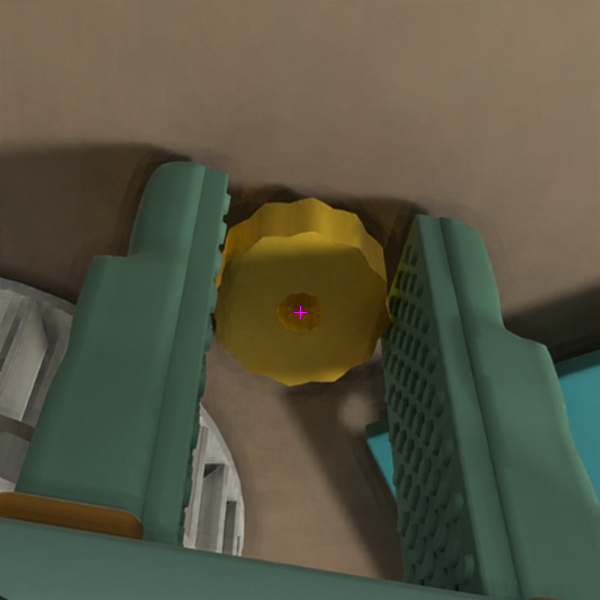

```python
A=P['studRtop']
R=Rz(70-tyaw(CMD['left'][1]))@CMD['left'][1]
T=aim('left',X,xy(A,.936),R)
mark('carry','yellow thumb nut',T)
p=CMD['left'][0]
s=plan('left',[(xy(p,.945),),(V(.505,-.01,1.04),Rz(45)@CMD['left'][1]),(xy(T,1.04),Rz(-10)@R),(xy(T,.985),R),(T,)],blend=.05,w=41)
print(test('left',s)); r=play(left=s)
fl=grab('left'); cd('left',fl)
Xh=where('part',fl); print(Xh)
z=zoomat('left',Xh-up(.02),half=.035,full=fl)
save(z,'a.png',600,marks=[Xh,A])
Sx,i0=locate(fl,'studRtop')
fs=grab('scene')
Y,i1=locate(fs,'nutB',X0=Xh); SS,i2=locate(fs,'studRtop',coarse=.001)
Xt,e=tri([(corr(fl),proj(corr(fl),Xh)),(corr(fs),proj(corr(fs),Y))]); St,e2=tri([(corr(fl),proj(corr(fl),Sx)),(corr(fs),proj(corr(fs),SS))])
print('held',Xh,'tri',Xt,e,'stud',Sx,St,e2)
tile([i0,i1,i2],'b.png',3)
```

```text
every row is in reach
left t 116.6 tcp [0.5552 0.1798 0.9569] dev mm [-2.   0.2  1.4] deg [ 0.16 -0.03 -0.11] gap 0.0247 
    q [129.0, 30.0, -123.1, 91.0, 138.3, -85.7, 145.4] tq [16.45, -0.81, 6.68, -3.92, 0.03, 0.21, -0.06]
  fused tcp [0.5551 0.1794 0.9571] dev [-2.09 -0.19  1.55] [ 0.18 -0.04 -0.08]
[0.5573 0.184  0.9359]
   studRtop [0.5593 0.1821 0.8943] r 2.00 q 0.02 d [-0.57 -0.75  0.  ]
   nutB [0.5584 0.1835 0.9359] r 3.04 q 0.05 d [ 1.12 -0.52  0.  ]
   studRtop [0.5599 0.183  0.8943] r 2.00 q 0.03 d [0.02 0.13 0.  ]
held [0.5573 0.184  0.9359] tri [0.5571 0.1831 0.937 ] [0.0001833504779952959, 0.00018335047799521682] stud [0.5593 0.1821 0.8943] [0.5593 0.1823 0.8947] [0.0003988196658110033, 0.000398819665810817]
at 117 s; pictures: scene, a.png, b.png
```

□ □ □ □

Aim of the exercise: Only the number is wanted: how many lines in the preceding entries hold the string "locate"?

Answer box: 2